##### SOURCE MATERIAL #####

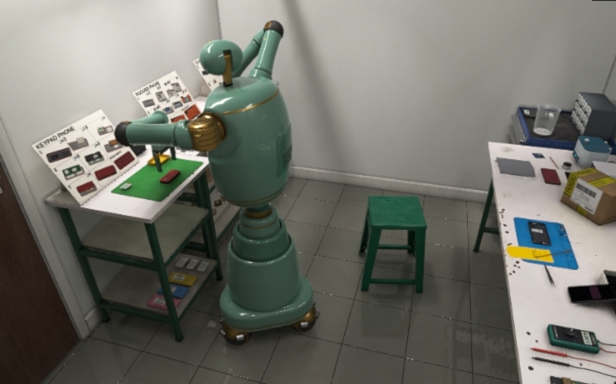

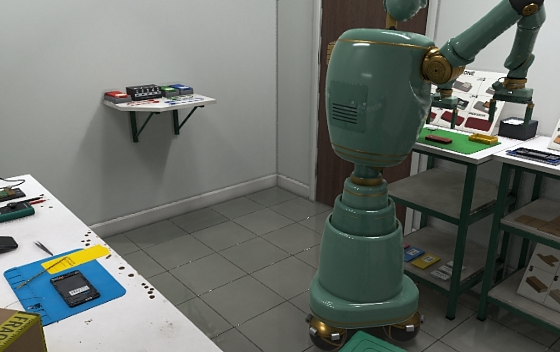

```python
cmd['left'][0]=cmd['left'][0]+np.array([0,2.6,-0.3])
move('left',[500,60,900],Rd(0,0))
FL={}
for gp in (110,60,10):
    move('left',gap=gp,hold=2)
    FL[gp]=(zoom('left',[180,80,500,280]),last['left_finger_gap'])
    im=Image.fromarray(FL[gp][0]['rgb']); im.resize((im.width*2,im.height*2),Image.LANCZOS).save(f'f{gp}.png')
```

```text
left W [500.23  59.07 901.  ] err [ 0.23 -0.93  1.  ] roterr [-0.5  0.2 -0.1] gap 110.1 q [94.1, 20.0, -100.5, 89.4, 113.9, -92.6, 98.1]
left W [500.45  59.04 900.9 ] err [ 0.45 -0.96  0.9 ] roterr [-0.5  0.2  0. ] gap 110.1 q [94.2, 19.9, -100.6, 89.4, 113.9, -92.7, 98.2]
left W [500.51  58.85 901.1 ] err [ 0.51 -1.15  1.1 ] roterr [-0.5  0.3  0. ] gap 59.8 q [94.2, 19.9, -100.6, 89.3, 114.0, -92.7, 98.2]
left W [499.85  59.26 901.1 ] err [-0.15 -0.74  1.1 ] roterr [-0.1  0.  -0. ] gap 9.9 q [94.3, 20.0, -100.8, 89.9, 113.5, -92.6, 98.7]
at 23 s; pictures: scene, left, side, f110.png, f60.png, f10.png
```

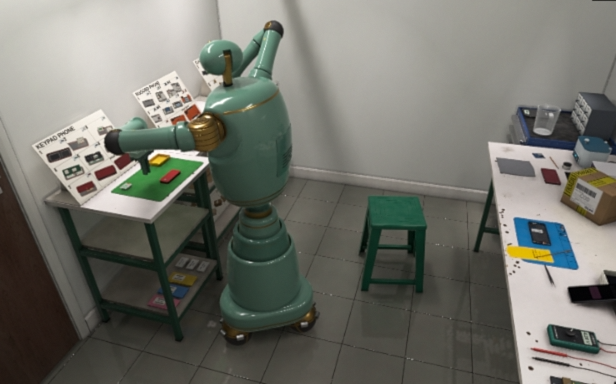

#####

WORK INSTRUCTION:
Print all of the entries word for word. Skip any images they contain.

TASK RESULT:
```python
cmd['left'][0]=cmd['left'][0]+np.array([0,2.6,-0.3])
move('left',[500,60,900],Rd(0,0))
FL={}
for gp in (110,60,10):
    move('left',gap=gp,hold=2)
    FL[gp]=(zoom('left',[180,80,500,280]),last['left_finger_gap'])
    im=Image.fromarray(FL[gp][0]['rgb']); im.resize((im.width*2,im.height*2),Image.LANCZOS).save(f'f{gp}.png')
```

```text
left W [500.23  59.07 901.  ] err [ 0.23 -0.93  1.  ] roterr [-0.5  0.2 -0.1] gap 110.1 q [94.1, 20.0, -100.5, 89.4, 113.9, -92.6, 98.1]
left W [500.45  59.04 900.9 ] err [ 0.45 -0.96  0.9 ] roterr [-0.5  0.2  0. ] gap 110.1 q [94.2, 19.9, -100.6, 89.4, 113.9, -92.7, 98.2]
left W [500.51  58.85 901.1 ] err [ 0.51 -1.15  1.1 ] roterr [-0.5  0.3  0. ] gap 59.8 q [94.2, 19.9, -100.6, 89.3, 114.0, -92.7, 98.2]
left W [499.85  59.26 901.1 ] err [-0.15 -0.74  1.1 ] roterr [-0.1  0.  -0. ] gap 9.9 q [94.3, 20.0, -100.8, 89.9, 113.5, -92.6, 98.7]
at 23 s; pictures: scene, left, side, f110.png, f60.png, f10.png
```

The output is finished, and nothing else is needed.